Mohamed Kanu

Personal information
- Date of birth: 5 July 1968 (age 57)
- Place of birth: Freetown, Sierra Leone
- Position: Central defender

Youth career
- Freetown United

Senior career*
- Years: Team / Apps / (Gls)
- Freetown United
- 1990–1991: Mighty Blackpool
- 1991–1996: Eendracht Aalst
- → Eendracht Hekelgem
- 1996–1998: KV Oostende
- 1998–1999: Beveren
- 1999–2004: Cercle Brugge / 113 / (3)
- Rekkem

International career
- 1987–1998: Sierra Leone / ? / (?)

Managerial career
- FC Knokke (youth coach)
- 2005–2007: Sierra Leone

= Mohamed Kanu =

Sierra Leonean manager and footballer

Mohamed "Ahmed" Kanu (born 5 July 1968 in Freetown) is a Sierra Leonean manager and retired footballer. He used to play as centre back or libero.
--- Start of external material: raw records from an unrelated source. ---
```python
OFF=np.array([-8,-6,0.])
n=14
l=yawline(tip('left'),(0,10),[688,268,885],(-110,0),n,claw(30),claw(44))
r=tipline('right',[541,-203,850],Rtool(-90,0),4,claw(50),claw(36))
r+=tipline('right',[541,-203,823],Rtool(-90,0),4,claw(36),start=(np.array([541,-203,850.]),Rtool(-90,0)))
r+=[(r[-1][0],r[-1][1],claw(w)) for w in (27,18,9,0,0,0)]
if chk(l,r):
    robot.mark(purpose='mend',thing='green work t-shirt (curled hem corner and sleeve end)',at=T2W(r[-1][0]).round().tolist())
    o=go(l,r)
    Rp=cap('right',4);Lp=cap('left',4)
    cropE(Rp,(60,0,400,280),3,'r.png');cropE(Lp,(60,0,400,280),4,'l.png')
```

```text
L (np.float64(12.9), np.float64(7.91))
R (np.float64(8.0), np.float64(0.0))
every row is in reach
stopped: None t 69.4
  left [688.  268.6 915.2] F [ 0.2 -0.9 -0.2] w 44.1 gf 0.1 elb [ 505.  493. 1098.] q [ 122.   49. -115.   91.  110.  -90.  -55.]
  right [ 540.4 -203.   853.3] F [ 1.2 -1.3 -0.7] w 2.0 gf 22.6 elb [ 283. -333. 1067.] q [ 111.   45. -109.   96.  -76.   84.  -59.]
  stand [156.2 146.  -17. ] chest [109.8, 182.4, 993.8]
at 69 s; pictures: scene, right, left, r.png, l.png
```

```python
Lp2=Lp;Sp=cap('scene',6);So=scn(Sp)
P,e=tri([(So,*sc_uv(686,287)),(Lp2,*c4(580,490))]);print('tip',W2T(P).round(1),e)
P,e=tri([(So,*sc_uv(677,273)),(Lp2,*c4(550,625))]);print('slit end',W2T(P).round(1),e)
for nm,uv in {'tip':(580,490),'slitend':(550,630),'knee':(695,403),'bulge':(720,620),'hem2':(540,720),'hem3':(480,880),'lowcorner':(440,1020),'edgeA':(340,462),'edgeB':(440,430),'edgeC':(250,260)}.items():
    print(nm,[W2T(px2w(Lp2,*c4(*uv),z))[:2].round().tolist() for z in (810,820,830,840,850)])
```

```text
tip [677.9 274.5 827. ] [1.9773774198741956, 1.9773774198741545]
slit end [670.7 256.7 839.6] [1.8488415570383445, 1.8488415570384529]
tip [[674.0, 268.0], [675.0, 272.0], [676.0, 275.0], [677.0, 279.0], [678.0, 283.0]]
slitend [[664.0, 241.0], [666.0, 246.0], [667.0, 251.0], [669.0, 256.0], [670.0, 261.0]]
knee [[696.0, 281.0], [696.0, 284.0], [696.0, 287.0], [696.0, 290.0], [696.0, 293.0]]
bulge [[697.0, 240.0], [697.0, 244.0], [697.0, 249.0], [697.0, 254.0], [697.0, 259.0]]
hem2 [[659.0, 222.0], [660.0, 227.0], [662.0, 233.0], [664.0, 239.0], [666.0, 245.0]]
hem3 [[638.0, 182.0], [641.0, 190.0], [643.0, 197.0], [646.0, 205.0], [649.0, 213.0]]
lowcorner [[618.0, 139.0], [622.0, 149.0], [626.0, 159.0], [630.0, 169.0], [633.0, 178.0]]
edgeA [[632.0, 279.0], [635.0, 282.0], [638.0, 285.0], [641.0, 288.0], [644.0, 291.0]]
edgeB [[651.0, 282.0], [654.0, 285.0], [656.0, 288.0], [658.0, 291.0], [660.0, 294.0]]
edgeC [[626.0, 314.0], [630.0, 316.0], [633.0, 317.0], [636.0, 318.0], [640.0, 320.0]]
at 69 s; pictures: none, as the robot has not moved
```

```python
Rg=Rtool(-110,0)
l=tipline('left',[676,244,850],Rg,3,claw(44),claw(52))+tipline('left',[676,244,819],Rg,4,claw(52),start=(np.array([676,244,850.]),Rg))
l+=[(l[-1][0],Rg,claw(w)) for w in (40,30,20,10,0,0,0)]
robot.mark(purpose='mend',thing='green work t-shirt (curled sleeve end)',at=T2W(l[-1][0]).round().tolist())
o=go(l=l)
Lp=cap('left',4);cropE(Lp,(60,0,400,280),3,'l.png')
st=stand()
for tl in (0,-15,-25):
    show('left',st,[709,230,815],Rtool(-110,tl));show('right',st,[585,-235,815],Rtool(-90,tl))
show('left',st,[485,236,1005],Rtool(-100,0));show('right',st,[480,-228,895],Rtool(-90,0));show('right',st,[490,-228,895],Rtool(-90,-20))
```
He managed the national team of Sierra Leone from 2005 to 2007.

== Career ==
He made his international debut for Sierra Leone in 1987 at the age of 19.

Kanu has also had Belgian citizenship since 2002.

During his five-year stay at Cercle Brugge, Kanu was twice voted the best player of the season by the fans, winning the Pop Poll in 2000 and 2003.